School shooting survivor sues AI gun detection firm after system failed to spot weapon



The injured teenage survivor of a January 2025 shooting at a Nashville, Tennessee high school recently sued the manufacturer of an “AI gun detection” system that failed to detect the handgun that left two dead, including the shooter.

According to the lawsuit, which was filed in Davidson County court last month, the security company Omnilert either knew or should have known that there were “significant operational limitations in its gun detection system that could result in detection failures during actual emergencies, including limitations based on camera placement, proximity of the weapon to camera sensors, camera angle, lighting, and weapon visibility.”

Omnilert cofounder Ara Bagdasarian declined Ars’ invitation to answer questions about the lawsuit. System Integrations, the other defendant in the case, which resold the Omnilert system, also did not respond to Ars’ request for comment.

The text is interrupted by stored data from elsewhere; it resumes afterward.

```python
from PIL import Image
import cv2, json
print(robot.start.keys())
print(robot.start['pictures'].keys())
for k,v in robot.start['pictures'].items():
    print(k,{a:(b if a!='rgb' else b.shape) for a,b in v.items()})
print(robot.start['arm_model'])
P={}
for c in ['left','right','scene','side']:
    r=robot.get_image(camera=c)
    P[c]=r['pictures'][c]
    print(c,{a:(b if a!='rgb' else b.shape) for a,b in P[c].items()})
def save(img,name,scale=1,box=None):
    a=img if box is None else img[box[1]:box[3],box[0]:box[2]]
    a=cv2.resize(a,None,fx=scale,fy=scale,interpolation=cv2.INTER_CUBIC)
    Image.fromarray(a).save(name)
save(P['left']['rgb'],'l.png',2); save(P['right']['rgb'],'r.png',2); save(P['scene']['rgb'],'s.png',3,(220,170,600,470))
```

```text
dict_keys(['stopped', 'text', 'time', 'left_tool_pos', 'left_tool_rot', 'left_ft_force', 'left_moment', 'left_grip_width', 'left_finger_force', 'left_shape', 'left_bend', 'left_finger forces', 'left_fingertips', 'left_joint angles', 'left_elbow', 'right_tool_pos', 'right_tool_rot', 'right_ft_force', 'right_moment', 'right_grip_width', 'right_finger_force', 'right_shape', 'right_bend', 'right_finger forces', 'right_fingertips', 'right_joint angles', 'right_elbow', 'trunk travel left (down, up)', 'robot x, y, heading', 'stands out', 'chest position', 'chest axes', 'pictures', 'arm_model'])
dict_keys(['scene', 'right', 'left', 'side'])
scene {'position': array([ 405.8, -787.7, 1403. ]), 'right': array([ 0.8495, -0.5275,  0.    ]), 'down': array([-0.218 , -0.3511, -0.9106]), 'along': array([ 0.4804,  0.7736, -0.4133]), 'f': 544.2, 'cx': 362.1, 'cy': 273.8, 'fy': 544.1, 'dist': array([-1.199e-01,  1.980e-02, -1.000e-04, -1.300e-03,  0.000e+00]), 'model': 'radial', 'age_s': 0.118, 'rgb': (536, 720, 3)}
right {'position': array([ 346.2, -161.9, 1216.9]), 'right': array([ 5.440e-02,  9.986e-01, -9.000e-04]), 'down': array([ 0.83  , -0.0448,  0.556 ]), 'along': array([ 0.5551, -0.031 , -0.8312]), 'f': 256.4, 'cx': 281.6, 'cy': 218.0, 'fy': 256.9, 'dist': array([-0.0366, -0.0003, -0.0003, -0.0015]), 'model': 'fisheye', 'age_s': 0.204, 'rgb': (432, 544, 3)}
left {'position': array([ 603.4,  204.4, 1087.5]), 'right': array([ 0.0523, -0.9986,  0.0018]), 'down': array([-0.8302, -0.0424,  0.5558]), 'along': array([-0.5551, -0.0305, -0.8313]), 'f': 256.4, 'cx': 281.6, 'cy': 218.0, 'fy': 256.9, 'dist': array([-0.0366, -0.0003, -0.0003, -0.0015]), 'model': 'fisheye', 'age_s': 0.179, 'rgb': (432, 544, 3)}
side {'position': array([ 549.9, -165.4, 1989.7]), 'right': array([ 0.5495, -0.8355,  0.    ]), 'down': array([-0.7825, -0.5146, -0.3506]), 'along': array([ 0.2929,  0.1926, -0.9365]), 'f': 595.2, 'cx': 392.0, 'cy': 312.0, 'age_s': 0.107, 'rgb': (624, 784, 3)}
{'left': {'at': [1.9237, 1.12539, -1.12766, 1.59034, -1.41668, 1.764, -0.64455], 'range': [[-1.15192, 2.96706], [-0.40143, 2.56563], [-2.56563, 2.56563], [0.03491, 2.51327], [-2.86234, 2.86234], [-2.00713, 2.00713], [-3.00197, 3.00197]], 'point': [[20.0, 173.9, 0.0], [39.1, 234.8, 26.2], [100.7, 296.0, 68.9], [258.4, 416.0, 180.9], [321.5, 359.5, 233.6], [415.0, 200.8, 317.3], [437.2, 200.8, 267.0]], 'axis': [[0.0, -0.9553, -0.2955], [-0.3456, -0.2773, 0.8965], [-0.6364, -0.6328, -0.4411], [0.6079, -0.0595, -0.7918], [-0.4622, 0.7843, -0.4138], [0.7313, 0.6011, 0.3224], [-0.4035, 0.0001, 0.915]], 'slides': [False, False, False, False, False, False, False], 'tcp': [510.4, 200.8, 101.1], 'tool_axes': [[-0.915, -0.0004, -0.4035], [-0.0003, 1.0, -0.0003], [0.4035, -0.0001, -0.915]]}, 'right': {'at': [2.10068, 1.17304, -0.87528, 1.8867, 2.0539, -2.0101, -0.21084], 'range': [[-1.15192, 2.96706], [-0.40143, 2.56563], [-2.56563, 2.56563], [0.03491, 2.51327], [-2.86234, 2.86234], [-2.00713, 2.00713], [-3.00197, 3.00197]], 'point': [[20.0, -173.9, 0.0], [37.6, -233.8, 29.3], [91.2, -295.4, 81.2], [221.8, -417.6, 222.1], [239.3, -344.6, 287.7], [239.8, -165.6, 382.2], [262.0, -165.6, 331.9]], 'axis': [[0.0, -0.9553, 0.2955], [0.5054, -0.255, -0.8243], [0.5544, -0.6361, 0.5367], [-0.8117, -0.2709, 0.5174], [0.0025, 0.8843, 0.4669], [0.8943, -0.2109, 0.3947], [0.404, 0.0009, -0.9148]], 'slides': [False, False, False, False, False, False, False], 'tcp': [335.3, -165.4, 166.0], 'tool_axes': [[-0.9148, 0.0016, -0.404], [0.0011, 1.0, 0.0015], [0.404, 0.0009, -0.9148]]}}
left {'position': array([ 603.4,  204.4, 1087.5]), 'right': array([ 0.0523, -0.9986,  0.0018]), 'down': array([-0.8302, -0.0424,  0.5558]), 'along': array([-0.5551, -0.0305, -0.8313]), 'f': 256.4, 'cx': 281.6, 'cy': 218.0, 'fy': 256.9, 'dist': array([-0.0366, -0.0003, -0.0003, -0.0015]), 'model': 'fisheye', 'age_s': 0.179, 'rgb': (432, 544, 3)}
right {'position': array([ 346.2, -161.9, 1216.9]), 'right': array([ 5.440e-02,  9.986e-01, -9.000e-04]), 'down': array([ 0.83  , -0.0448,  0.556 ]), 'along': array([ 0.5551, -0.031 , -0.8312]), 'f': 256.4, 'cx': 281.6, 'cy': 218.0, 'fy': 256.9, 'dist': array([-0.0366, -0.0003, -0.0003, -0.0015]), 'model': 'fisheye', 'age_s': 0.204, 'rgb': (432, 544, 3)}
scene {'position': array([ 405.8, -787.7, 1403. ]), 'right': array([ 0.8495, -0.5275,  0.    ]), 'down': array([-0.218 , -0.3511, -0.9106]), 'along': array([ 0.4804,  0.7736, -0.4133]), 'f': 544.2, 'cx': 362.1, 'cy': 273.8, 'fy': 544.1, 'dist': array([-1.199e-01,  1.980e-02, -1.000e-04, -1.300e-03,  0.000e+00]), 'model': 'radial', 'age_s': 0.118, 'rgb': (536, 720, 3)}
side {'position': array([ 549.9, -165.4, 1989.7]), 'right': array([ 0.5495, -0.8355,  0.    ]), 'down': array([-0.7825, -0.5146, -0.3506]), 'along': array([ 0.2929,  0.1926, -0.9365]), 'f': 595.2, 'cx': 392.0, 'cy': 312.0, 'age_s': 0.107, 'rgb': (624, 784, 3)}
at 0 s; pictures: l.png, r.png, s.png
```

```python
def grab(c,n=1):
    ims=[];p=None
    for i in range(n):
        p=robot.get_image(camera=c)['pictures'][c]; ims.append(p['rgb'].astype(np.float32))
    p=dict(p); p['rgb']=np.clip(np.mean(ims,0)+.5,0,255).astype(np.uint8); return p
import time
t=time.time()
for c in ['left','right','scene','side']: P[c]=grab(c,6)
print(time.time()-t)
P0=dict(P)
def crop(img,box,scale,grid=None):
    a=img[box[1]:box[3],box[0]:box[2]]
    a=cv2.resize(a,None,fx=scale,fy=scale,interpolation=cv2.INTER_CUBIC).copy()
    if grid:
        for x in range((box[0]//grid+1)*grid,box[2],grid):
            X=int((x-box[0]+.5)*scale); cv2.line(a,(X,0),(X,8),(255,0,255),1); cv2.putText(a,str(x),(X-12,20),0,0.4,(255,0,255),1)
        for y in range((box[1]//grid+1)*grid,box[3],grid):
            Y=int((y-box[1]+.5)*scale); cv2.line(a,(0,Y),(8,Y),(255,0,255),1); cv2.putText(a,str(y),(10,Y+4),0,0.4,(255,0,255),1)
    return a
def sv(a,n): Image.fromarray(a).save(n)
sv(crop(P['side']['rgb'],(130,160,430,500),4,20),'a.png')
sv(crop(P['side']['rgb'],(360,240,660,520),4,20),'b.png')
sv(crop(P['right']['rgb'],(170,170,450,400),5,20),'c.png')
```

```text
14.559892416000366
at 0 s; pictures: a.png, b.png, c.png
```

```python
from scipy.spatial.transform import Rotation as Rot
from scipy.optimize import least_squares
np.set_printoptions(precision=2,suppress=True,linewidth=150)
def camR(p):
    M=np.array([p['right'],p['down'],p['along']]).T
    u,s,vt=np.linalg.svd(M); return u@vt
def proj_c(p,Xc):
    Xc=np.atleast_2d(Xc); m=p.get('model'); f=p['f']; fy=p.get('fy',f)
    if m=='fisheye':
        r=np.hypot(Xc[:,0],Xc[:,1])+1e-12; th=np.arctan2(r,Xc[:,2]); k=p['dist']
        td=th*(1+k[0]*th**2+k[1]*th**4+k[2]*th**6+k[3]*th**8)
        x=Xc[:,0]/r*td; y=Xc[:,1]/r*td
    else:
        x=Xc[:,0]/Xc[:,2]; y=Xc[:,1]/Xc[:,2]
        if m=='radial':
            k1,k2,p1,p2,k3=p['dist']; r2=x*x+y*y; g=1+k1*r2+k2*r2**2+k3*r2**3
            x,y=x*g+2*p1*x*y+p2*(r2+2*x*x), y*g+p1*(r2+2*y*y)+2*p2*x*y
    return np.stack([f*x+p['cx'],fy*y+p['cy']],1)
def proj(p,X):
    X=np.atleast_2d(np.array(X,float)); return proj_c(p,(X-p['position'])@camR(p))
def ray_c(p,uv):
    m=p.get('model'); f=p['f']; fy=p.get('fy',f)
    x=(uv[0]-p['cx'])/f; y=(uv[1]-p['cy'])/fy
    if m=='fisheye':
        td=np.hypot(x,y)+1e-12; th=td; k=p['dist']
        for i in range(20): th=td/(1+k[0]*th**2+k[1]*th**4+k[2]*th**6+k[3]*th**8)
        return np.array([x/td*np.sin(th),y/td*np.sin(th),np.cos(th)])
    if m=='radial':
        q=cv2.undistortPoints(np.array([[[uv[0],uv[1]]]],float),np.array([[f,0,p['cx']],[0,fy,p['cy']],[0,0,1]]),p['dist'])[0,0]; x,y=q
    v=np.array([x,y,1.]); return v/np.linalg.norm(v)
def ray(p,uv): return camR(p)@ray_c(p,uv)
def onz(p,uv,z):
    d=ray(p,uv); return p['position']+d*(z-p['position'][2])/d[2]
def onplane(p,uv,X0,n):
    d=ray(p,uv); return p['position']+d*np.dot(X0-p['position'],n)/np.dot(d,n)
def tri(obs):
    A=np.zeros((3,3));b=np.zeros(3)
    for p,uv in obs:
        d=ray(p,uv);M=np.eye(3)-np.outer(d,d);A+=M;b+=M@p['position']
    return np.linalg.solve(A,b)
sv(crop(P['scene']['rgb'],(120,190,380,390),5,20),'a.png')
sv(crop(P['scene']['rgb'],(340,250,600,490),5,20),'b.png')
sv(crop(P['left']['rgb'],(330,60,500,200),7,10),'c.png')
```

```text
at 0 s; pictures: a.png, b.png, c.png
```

In 2023, the Metropolitan Nashville Public Schools (MNPS) Board approved a contract worth over $1 million to install an AI detection layer on top of its district-wide network of cameras and related security infrastructure.

MNPS spokesperson Sean Braisted said in a press conference following the January 2025 shooting that due to where the shooter was in relation to the cameras, the imagery “wasn’t close enough to get an accurate read and to activate that alarm.”

The lawsuit frequently cites from marketing copy on Omnilert’s own website (as preserved on the Internet Archive just days before the shooting), alleging that the company oversold its capabilities:

Omnilert further represented that AI-powered visual gun detection “could have mitigated or prevented tragedy at Marjory Stoneman Douglas High School” by identifying threats earlier—invoking one of the nation’s most devastating school shootings to convey that its product would prevent similar tragedies…

Omnilert made no mention of false alarms, false positives, or detection limitations of any kind on its pre-shooting commercial website.

Using a specific set of situational conditions under which the detection system is effective is questionable, Chris Smith, one of the plaintiff’s attorneys, told Ars.